Keystone Crossroads: A 1940s documentary about housing and poverty in Philadelphia, and progress since then

The 1941 Academy Awards were notable for several reasons.

“Citizen Kane” failed to win Best Picture, which instead went to “How Green Was My Valley.” There was great anticipation from the public in the Best Actress race, between legendary feuding sisters Joan Fontaine in Alfred Hitchcock’s “Suspicion” and Olivia de Havilland in “Hold Back the Dawn.”  Fontaine’s victory was the only time an actress won for a performance in an Alfred Hitchcock film.

And it was the first year that there was a documentary film category.

One nominee for a gold-plated Oscar was a short documentary shot in Philadelphia, called “A Place to Live.” It is the story of inner city life in Philadelphia, urban renewal and a boy living with his family in a squalid one-room apartment in a rat-infested slum neighborhood.

Watch “A Place To Live”

The Philadelphia Housing Association

“A Place to Live” is based on a survey done by a now-defunct nonprofit, the Philadelphia Housing Association. The Association was formed in 1909, when open sewers lined the streets and homes and churches shared city blocks with stables, pigsties and slaughterhouses. The group vowed to work to improve the housing conditions in Philadelphia by doing studies of the conditions that affected tenants, and advocating for adequate housing laws and enforcement.

Some of their campaigns led to an ordinance to limit areas for raising pigs and a program for citywide underground sewers in built-up areas. The group fought to establish a minimum sanitary standard and to adopt the Housing Code of 1915 by the state legislature. When local industry expanded during World War I and accommodations for workers became an issue, the group protested temporary houses and argued for permanent solutions. With population growth came overcrowding and the need for housing for people struggling to make ends meet. The importance of conserving new and existing neighborhoods led to the adoption of Philadelphia’s first zoning ordinance in 1933.

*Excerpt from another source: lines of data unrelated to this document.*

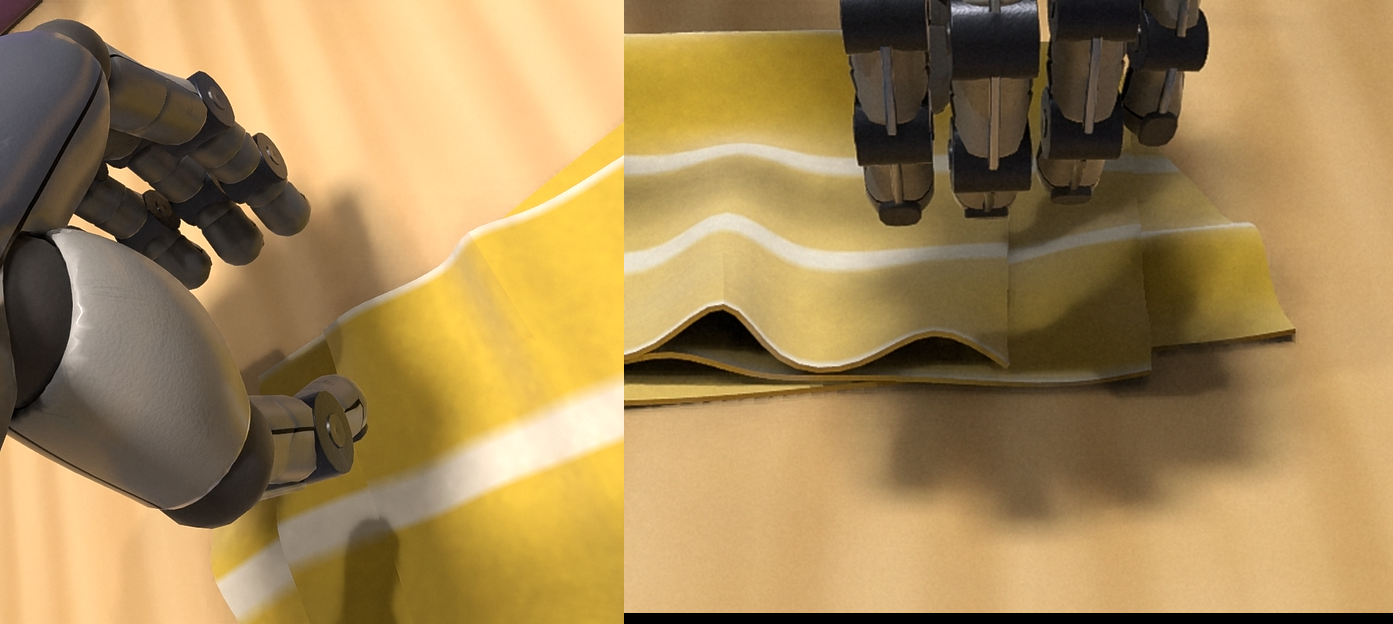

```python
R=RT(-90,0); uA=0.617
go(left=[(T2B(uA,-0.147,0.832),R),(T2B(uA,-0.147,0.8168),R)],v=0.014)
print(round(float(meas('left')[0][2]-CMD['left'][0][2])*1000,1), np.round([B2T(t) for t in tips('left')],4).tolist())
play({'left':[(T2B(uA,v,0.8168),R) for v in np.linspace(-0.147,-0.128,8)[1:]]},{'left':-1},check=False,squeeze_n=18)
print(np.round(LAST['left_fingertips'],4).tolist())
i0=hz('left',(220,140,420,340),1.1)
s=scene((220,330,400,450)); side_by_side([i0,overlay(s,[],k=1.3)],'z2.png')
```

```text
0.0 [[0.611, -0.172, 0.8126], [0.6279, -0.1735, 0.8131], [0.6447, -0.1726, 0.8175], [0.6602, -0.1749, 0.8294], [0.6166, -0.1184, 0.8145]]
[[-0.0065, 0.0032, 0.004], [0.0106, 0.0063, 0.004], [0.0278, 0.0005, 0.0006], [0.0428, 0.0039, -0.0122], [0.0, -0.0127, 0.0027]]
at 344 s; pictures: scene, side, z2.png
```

Through the Depression the group continued to argue for reforms, and in 1937 Philadelphia followed both state and federal legislation by enacting a public housing program.

“A Place to Live”

The movie opens with the question, “What do they imagine they can make out of this?” with a scene of neighbors hanging out and cleaning their North Philadelphia street, then a montage of iconic shots of monuments and City Hall. A series of sweeping views from on high follows as the narrator describes Philadelphia as “thousands of houses surrounding an island where the towers stand together. An ocean of rooftops under which millions of people live and work.”